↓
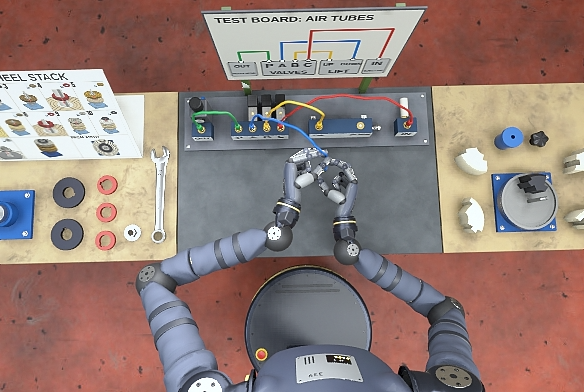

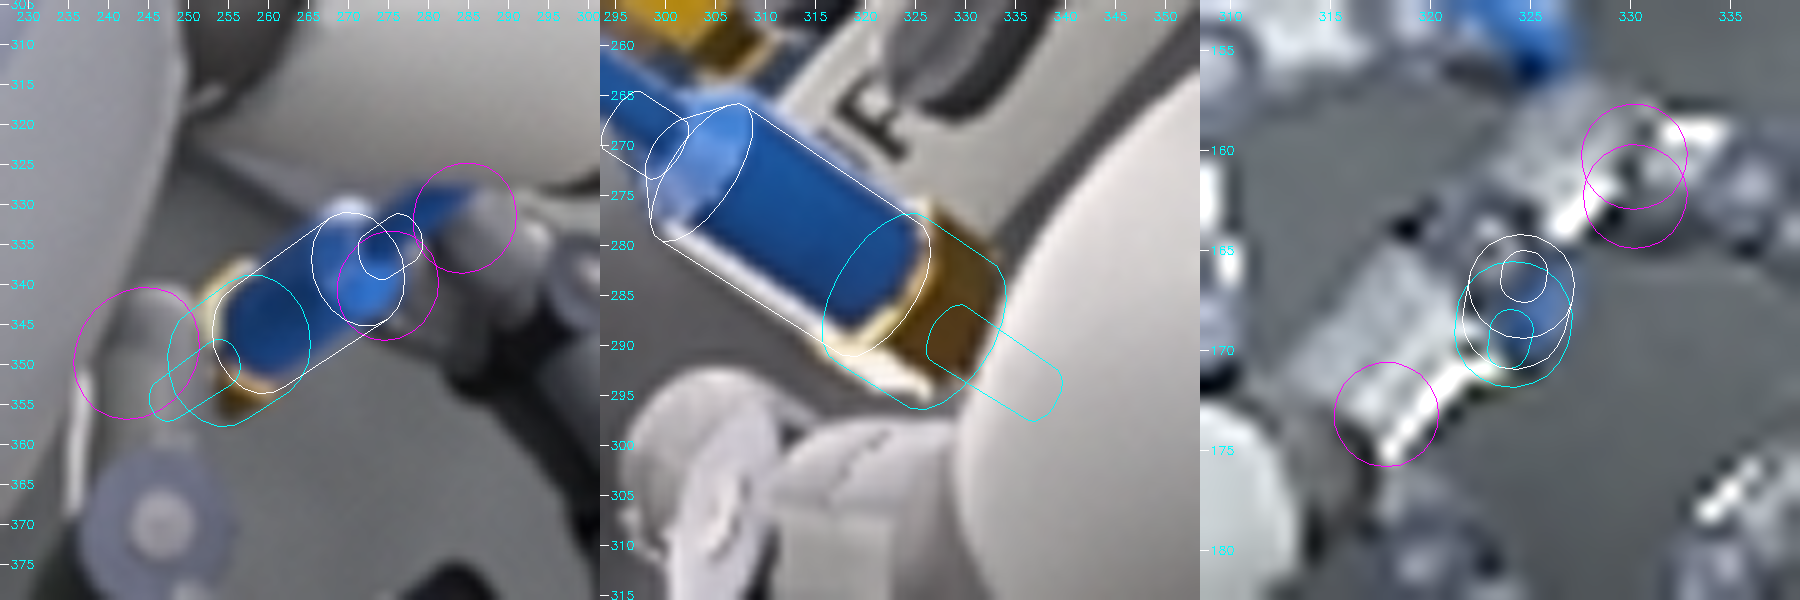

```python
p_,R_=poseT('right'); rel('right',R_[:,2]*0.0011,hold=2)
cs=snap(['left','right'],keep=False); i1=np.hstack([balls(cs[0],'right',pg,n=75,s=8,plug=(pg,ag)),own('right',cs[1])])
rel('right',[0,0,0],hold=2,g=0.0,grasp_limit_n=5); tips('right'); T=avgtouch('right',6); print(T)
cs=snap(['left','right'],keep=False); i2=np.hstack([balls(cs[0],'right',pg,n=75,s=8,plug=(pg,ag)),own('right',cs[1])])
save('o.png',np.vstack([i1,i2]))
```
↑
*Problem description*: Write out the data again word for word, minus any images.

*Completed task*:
```python
p_,R_=poseT('right'); rel('right',R_[:,2]*0.0011,hold=2)
cs=snap(['left','right'],keep=False); i1=np.hstack([balls(cs[0],'right',pg,n=75,s=8,plug=(pg,ag)),own('right',cs[1])])
rel('right',[0,0,0],hold=2,g=0.0,grasp_limit_n=5); tips('right'); T=avgtouch('right',6); print(T)
cs=snap(['left','right'],keep=False); i2=np.hstack([balls(cs[0],'right',pg,n=75,s=8,plug=(pg,ag)),own('right',cs[1])])
save('o.png',np.vstack([i1,i2]))
```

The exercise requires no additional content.